Jury finds attorney Joseph P. Klock committed violation of Florida Statutes Section 68.065 in Actions to collect worthless payment instrument and Breach of Contract


Mario Capone of Mario's Drycleaners in South Miami sued Attorney Joseph Klock, Jr. because Klock payed for some of the services with a worthless check, and did not pay for other invoices. Bruce Fischman represented Mr. Capone. The jury came back with a verdict in favor of Mr. Capone and against Joseph Klock on all counts. Mr. Klock appealed the verdict and judgment to the Third Districk Court of Appeals. Mr. Fischman argued against Mr. Klock in the appeal. The District court also ruled against Mr. Klock in a written opinion as follows: 

District Court of Appeal of Florida, Third District. November 1, 2017 233 So.3d 1158 (Mem) 42 Fla. L. Weekly D2358 (Approx. 2 pages)

District Court of Appeal of Florida,

Third District.

Joseph KLOCK, Appellant,

v.

Mario CAPONE, Appellee.

No. 3D16–1944

Opinion filed November 1, 2017Rehearing Denied December 1, 2017

An Appeal from the Circuit Court for Miami–Dade County, Antonio Arzola, Judge. Lower Tribunal No. 15–6853

A Rasco Klock Perez Nieto and Joseph P. Klock, Jr. and Susan E. Klock, for appellant.

The Fischman Law Firm, P.A. and Bruce D. Fischman, for appellee.
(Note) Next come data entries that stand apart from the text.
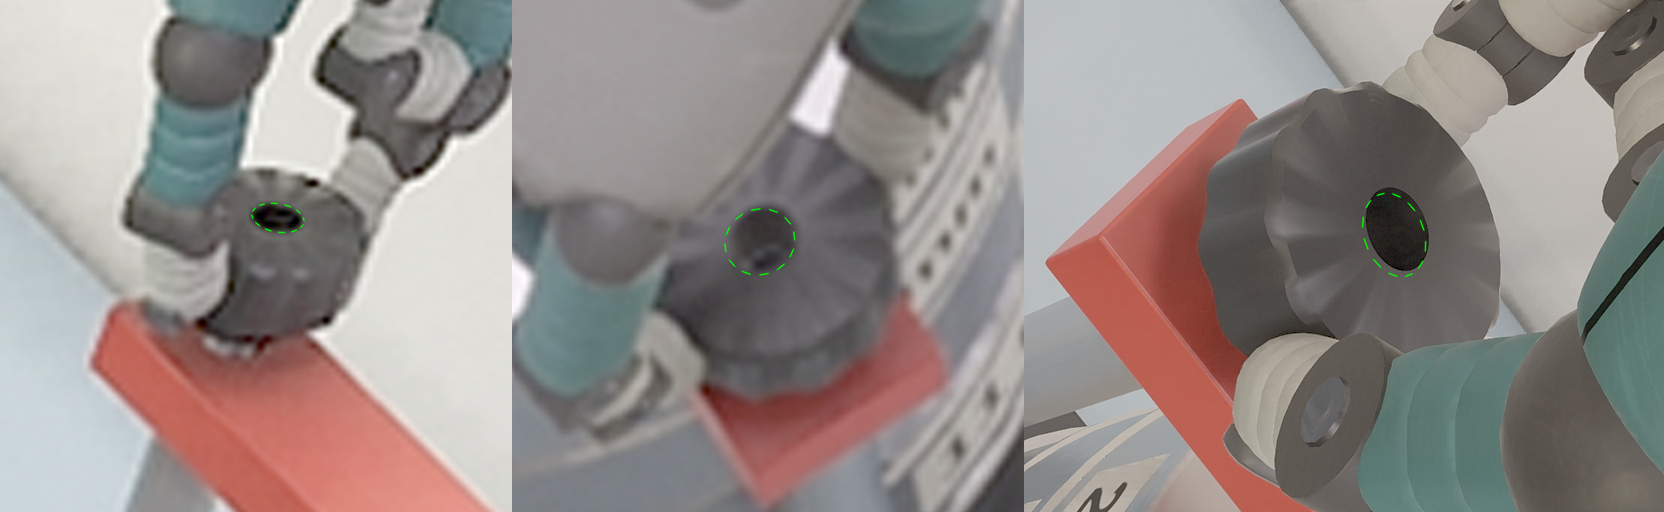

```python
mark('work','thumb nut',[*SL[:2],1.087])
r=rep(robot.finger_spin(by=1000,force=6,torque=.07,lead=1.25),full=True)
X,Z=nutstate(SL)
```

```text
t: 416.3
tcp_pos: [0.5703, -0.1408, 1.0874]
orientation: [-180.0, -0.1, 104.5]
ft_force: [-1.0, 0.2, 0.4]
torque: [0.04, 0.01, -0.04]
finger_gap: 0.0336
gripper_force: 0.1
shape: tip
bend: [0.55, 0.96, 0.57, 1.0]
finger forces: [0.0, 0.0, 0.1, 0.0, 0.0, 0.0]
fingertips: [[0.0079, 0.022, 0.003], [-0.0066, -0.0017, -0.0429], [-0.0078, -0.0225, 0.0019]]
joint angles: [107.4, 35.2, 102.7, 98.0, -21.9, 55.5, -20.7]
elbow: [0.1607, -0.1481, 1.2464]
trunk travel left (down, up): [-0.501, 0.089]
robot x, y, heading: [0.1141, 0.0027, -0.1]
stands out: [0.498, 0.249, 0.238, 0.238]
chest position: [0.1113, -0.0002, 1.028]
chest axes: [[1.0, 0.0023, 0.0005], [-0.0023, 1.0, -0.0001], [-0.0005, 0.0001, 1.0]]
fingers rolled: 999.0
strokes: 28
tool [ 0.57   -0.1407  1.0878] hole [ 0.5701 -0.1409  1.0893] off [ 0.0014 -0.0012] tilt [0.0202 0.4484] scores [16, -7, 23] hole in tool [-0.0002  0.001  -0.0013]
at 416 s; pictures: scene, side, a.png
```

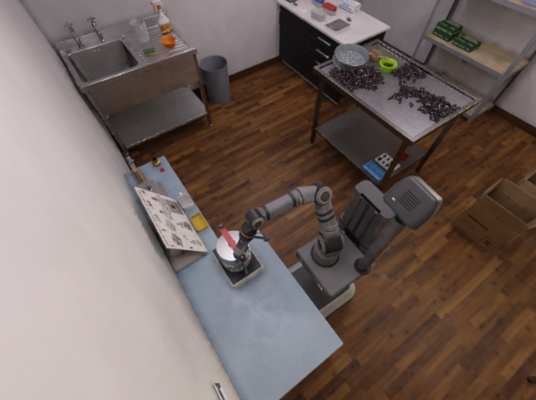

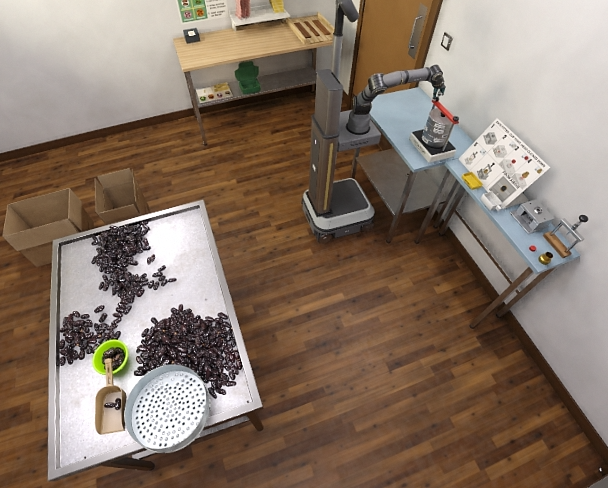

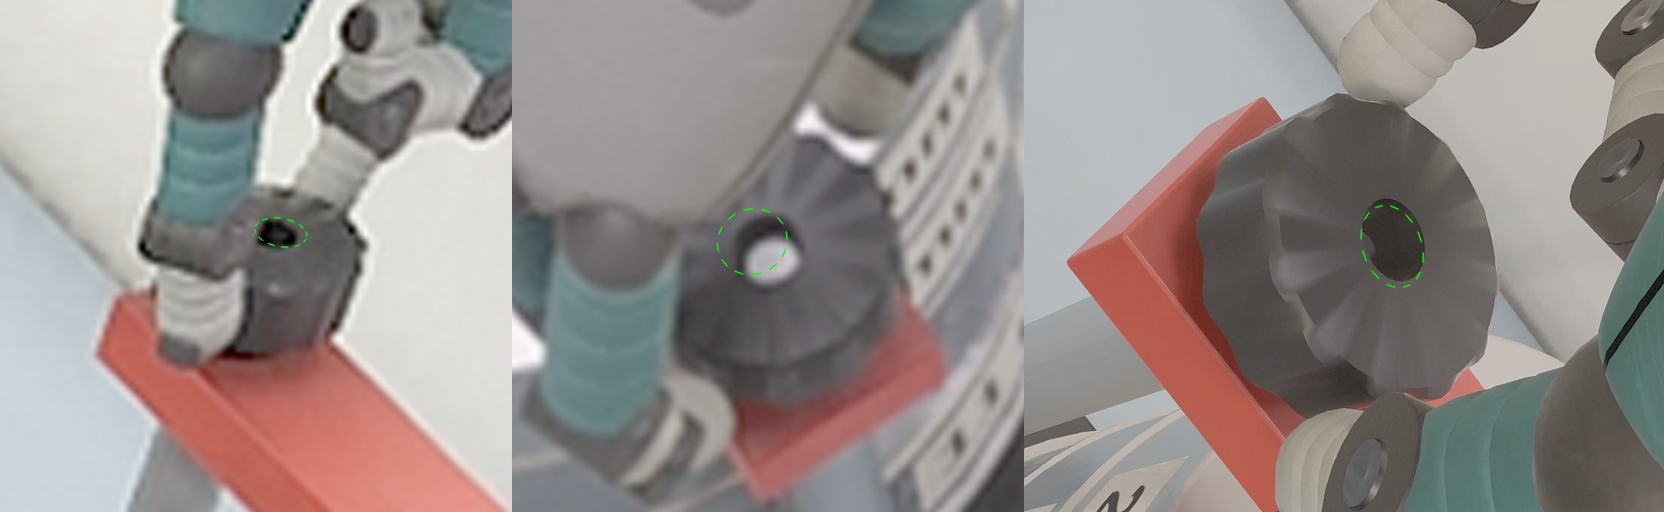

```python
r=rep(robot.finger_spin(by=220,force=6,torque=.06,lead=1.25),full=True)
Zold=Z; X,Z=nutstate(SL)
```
Before LAGOA, EMAS and SCALES, JJ.

Opinion

PER CURIAM.

Affirmed. See § 68.065(6), Fla. Stat. (2015) (providing: “After commencement of the action but before the hearing, the maker or drawer may tender to the payee, as satisfaction of the claim, an amount of money equal to the sum of the payment instrument, the service charge, court costs, and incurred bank fees”) (emphasis added); United Auto. Ins. Co. v. Salgado, 22 So.3d 594, 600 (Fla. 3d DCA 2009) (observing: “ ‘The starting point for [the] interpretation of a statute is always its language,’ so that ‘courts must presume that a legislature says in a statute what it means and means in a statute what it says there’ ”) (quoting Vargas v. Enter. Leasing Co., 993 So.2d 614, 618 (Fla. 4th DCA 2008)(additional citations omitted)). See also Clegg v. Chipola Aviation, Inc., 458 So.2d 1186, 1187–88 (Fla. 4th DCA 1984) (holding that oral contract by which defendant agreed to pay plaintiff in exchange for plaintiff's agreement to provide air charter service to a third party was not a promise to answer for the debt of another and thus fell outside the purview of the Statute of Frauds); Larnel Builders, Inc. v. U.S. Concrete Pipe Co., 117 So.2d 438 (Fla. 3d DCA 1960).